Patient Health Questionnaire 9 is a self-administered questionnaire that evaluates the presence of depressive symptoms in the 2 weeks prior. It is a widely used instrument to measure depression in medically ill individuals.20,21 A higher score is indicative of more depression symptomology (normal score, 0–4; mild, 5–9; moderate, 10–14; moderately severe, 15–19; severe, >20).

The Montreal Cognitive Assessment is a widely used cognitive screening tool that allows assessment of a patient’s cognitive health.22 The test was carried out by a trained professional. A score of <26 was considered suggestive of cognitive impairment, the lower the score the worse the impairment.
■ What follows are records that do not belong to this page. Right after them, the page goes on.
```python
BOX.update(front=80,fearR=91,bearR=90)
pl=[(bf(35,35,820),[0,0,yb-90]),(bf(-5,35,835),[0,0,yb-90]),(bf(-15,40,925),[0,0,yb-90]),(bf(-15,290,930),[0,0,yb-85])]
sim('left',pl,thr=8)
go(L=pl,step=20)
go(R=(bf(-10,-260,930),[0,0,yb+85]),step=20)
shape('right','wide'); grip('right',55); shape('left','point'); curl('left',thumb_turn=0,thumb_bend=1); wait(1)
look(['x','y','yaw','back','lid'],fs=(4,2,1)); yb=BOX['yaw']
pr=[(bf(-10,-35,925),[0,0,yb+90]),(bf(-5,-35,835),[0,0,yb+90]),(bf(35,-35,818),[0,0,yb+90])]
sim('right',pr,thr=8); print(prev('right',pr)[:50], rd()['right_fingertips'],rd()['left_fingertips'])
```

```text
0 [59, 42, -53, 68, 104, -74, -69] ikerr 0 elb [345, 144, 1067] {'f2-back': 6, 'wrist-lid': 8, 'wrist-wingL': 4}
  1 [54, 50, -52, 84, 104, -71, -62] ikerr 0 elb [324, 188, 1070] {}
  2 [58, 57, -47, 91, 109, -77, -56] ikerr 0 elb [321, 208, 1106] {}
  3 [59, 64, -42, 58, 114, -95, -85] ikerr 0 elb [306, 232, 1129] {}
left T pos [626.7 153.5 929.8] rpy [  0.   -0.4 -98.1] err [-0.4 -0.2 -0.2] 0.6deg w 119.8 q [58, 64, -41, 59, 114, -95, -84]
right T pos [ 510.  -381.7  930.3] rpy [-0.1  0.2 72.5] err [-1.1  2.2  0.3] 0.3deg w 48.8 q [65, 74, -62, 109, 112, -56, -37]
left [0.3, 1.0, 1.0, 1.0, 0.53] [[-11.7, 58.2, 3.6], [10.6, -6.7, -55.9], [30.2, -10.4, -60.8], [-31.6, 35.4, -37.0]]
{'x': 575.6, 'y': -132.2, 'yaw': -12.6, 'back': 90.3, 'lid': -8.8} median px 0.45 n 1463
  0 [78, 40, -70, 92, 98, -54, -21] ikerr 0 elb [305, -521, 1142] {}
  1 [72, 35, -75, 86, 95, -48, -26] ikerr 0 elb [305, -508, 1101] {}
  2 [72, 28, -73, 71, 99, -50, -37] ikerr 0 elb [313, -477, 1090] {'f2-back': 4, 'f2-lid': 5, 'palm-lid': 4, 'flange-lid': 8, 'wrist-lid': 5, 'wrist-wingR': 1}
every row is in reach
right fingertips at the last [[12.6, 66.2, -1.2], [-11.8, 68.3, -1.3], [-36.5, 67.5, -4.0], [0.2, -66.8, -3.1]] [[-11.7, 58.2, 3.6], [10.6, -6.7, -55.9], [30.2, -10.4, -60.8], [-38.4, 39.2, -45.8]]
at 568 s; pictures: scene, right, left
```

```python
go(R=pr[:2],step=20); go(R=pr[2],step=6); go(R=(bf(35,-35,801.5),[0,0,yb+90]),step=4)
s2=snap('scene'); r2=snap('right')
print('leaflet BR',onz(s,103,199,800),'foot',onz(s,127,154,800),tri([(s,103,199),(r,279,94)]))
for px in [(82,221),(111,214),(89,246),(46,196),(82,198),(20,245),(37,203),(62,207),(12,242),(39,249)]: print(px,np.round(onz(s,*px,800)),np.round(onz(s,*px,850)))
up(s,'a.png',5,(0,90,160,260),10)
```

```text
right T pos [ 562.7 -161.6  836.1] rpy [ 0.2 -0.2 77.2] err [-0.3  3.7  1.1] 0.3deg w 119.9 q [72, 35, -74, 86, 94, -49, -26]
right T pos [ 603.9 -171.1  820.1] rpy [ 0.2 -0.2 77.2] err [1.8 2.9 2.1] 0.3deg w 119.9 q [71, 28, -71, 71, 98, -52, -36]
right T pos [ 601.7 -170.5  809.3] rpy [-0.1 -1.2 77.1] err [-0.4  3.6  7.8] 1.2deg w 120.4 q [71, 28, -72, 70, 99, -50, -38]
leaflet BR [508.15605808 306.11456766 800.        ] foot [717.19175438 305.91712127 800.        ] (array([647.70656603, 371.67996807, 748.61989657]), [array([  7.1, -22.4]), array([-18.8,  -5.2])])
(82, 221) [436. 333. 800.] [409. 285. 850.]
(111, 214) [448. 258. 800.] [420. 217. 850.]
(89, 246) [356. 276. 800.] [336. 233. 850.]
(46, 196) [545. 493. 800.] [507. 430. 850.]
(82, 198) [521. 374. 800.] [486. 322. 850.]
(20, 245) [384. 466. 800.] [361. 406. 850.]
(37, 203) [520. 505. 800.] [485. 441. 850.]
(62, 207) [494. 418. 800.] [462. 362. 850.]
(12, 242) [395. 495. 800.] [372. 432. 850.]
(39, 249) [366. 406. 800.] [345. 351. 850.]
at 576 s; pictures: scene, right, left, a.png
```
Neurological Disease Assessment

Neurological assessment was made using the United Wilson Disease Rating Scale (UWDRS) and was performed by a movement disorder specialist as per protocol. The UWDRS assessment has been previously validated in patients with WD.23-25 We reviewed cross-sectional data at enrollment to assess neurological disease severity. A UWDRS score of >0 was used to determine the presence of signs or symptoms of neurological disease, and the total UWDRS score was used to assess neurological disease severity, a high score indicating severe disease.

Liver Disease Assessment

Hepatological assessments were performed by a hepatologist as per protocol. We assessed liver disease severity and cirrhosis by reviewing retrospective data on liver imaging for evidence of portal hypertension and histology of liver biopsy for fibrosis and performed analysis of serological markers of fibrosis, aspartate aminotransferase-to-platelet ratio index, and Fibrosis-4 scores, using specimens obtained at the time of enrollment into the registry. A hepatologist on the study protocol determined cirrhosis status of research subjects based on data review. The algorithm that was used for defining the presence or absence of cirrhosis is provided in Appendix.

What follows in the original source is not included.